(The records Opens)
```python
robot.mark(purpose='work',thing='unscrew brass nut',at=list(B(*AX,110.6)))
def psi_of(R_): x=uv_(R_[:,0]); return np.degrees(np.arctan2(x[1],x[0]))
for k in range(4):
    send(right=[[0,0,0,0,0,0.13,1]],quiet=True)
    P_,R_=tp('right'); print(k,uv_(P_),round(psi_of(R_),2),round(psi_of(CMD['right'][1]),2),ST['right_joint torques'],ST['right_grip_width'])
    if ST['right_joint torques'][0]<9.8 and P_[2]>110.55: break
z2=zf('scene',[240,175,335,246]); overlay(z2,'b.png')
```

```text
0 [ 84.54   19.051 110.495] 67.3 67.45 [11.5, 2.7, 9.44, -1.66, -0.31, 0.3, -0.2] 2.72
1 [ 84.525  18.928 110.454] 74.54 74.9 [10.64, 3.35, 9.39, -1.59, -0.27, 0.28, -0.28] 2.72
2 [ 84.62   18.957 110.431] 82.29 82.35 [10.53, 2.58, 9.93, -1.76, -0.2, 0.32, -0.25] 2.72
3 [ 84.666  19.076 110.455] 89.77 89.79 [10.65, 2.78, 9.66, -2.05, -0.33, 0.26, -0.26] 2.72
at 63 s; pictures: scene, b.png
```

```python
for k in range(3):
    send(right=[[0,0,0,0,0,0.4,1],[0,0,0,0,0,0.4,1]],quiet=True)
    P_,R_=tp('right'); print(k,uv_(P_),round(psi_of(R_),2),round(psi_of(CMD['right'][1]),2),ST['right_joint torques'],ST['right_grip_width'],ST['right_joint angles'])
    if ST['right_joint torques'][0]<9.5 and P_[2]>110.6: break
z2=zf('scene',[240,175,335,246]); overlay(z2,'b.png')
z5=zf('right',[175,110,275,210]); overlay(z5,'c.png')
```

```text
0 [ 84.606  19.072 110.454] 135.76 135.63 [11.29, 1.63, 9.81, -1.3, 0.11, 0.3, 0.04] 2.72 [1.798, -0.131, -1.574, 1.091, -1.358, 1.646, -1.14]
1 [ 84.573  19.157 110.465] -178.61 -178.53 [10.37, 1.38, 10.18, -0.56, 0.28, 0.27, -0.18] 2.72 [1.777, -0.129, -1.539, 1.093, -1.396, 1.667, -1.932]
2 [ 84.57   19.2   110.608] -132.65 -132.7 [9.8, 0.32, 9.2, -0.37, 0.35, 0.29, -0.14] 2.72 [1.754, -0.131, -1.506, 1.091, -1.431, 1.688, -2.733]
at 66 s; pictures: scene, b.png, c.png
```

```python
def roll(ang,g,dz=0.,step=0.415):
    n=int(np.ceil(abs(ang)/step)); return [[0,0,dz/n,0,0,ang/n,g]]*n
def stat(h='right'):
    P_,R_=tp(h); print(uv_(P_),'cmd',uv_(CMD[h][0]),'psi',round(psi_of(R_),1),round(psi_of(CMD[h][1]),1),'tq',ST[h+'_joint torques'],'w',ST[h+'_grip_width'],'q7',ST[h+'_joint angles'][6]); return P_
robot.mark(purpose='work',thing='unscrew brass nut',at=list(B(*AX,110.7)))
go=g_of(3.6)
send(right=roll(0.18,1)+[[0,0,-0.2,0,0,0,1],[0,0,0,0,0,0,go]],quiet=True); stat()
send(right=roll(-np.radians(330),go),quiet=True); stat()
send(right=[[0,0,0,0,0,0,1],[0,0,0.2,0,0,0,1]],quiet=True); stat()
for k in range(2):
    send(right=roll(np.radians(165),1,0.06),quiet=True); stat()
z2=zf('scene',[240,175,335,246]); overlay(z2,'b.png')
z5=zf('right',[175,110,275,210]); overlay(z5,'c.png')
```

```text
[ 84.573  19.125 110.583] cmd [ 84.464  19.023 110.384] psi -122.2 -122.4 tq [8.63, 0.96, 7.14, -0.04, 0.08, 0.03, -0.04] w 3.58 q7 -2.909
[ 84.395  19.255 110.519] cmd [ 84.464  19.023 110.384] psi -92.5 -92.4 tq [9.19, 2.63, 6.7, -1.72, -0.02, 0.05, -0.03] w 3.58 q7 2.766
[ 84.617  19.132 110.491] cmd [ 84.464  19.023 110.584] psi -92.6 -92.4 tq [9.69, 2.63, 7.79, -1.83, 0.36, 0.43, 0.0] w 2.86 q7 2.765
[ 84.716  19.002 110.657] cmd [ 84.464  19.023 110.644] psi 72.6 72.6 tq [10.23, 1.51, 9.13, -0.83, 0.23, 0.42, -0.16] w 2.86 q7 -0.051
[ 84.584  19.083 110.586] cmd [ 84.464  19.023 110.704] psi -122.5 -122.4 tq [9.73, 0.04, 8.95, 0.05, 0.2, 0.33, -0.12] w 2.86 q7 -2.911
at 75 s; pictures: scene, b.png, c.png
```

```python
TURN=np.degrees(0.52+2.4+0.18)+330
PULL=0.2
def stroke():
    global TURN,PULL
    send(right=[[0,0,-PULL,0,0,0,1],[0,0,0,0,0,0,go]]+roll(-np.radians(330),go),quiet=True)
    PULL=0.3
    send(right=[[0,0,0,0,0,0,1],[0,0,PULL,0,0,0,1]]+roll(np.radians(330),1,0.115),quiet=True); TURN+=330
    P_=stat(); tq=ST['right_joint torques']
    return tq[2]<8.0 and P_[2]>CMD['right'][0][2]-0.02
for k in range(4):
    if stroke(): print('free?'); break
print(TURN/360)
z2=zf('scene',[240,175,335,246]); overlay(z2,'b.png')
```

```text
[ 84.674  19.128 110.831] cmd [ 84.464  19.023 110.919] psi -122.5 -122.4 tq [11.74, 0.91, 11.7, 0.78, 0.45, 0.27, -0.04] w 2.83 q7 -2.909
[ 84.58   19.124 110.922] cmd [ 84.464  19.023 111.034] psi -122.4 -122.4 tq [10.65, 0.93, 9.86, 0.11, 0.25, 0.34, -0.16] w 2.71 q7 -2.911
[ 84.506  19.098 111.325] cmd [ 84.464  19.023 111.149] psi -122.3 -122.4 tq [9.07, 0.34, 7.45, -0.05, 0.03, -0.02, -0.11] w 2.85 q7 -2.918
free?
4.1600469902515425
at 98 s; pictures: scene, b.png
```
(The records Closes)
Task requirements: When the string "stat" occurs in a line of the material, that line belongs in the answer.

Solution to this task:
def stat(h='right'):
send(right=roll(0.18,1)+[[0,0,-0.2,0,0,0,1],[0,0,0,0,0,0,go]],quiet=True); stat()
send(right=roll(-np.radians(330),go),quiet=True); stat()
send(right=[[0,0,0,0,0,0,1],[0,0,0.2,0,0,0,1]],quiet=True); stat()
    send(right=roll(np.radians(165),1,0.06),quiet=True); stat()
    P_=stat(); tq=ST['right_joint torques']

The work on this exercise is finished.